Dentro de estas iniciativas canónicas no es casualidad que la misma editorial, y en la misma encantadora colección que el de Le Breton, haya publicado los escritos de Leslie Stephen, el montañero y polígrafo, padre de Virginia Woolf, sobre algunas de sus excursiones alpinas y sobre sus paseos. Aunque Stephen se resiste a establecer una divisoria significativa entre la excursión rural y el paseo urbano, sí que apunta a un aspecto del paseo urbano, o al menos al mismo desde el prisma cognitivo de la cuestión que será fundamental para la conclusión de mi propio comentario. En efecto, lo que menciona Stephen es el carácter tumultuoso, abrumador, casi pesadillesco a veces, de la corriente de pensamiento, sobre todo cuando lo situamos en un contexto urbano: «La mente me parece un aparato muy mal construido. No hay más que fijarse en la propia: los pensamientos son criaturas resbaladizas y cuesta horrores que no equivoquen el recto sendero que les marca la lógica. Se empujan unos a otros, y, de repente, se apartan para hacer sitio a otros congéneres, mucho más irrelevantes y adventicios; de tal manera que esa corriente de pensamiento de la que habla la gente se parece más a un viaje en tren de los que pueblan nuestros sueños, cuando, cada pocos metros, te desvían y acabas en la vía que no era. Porque aunque una calle de Londres siempre está llena de distracciones , llegan a ser tan abundantes que se neutralizan unas a otras; el torbellino de impulsos, en mutuo conflicto, se hace corriente continua precisamente por lo caótico que es, y llega a determinar, cuando no un cauce abierto a la reflexión, si al menos un estado de ánimo.»[9]STEPHEN, Leslie: Los Alpes en invierno. Ensayos sobre el arte de caminar. Siruela, Madrid, 2018, p. 134.
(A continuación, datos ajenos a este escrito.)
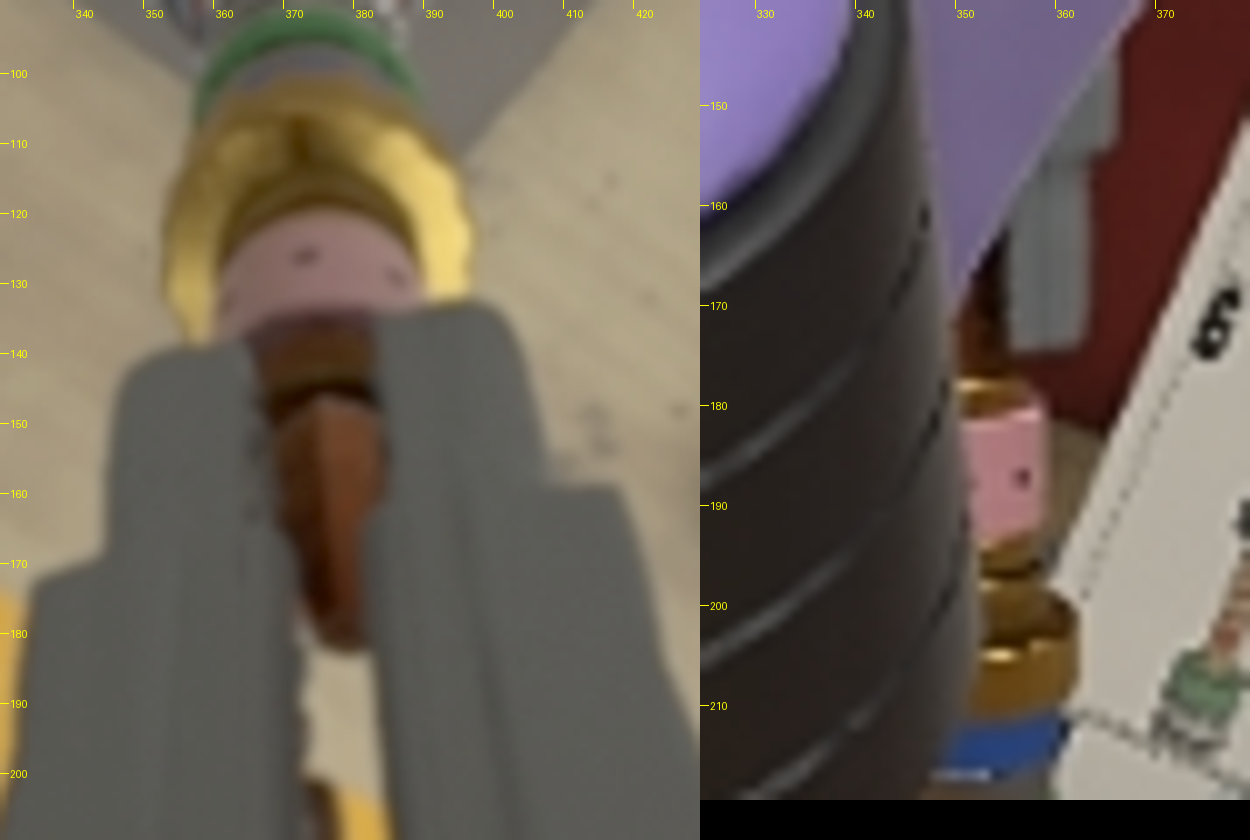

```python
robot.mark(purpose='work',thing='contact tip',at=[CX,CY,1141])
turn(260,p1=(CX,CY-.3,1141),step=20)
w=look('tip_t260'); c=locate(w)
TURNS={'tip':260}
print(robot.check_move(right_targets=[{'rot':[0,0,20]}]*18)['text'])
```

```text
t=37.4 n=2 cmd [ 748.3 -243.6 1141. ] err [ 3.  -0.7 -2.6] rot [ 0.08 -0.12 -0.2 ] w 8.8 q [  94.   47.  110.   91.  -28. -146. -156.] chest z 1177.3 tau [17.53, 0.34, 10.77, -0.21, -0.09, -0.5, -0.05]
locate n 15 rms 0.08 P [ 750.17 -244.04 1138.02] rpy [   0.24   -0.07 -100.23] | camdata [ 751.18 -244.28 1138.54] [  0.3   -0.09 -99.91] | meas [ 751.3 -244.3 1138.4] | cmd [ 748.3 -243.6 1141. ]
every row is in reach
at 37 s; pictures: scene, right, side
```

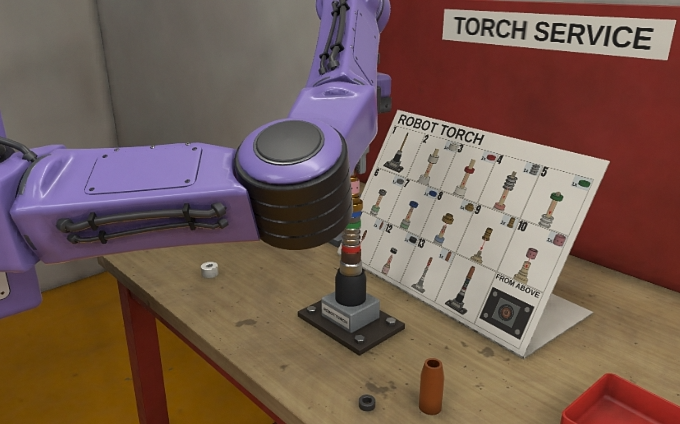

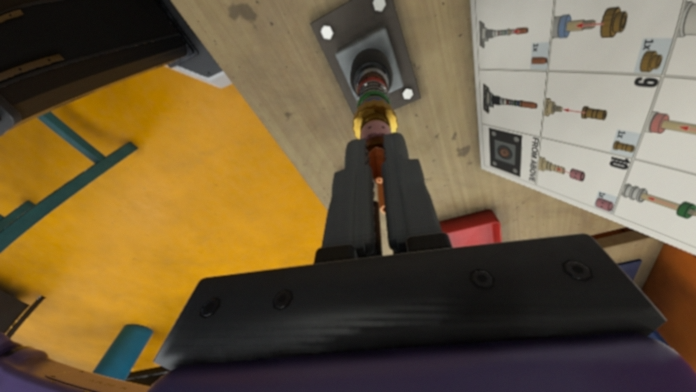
No sabemos lo lejos que podemos llegar caminando. Como el poeta Hölderlin que regresó herido por la locura de una larga caminata hasta Francia, y como si el libre uso de lo propio, que había cifrado como ideal, fuese en realidad un viaje hacia lo aórgico. Igual que el de otro loco, otro paseante, me refiero a Robert Walser, quien puede concluir su relato igual que quien escribe la última palabra de su epitafio: «Me había levantado para irme a casa; porque ya era tarde y todo estaba oscuro.»[10]WALSER, Robert: El paseo. Siruela, Madrid, 1996, p. 79. ¿Qué significa pasear a solas, qué en compañía, cuando se llega tan lejos en el paseo? Hasta el borde de la razón. ¿Tiene sentido distinguir entre lo civil y lo silvestre, cuando el muro mismo de la locura, tanto para Walser como para su admirado Hölderlin, es una sólida construcción de ceremonias, de tolerancia, y puede que de indiferencia? Así ocurre el 30 de agosto de 1953 en la caminata con Walser que anota Carl Seelig, en la que se aborda lo más extremo, pero como envuelto en una cierta curiosidad ritual por lo judío, por lo distinto: «Charlamos largamente sobre el Edipo rey de Sófocles y la poesía última de Hölderlin. A Robert le entusiasma esa obra, y no considera claramente repelentes las relaciones sexuales entre madre e hijo. También pueden producir algo hermoso, por ejemplo, Antígona. Pero, naturalmente, el incesto tenía que estar prohibido por razones sociales. Ésa es la defensa de los descendientes contra el ansia de conservación y posesión de los viejos.»[11]SEELIG, Carl: Paseos con Robert Walser. Siruela, Madrid, 2000, p. 130. Y así, sin apenas solución de continuidad, lo viejo mismo viene a estrellarse en la conversación contra la antigüedad preservada de los ritos entre los judíos ortodoxos.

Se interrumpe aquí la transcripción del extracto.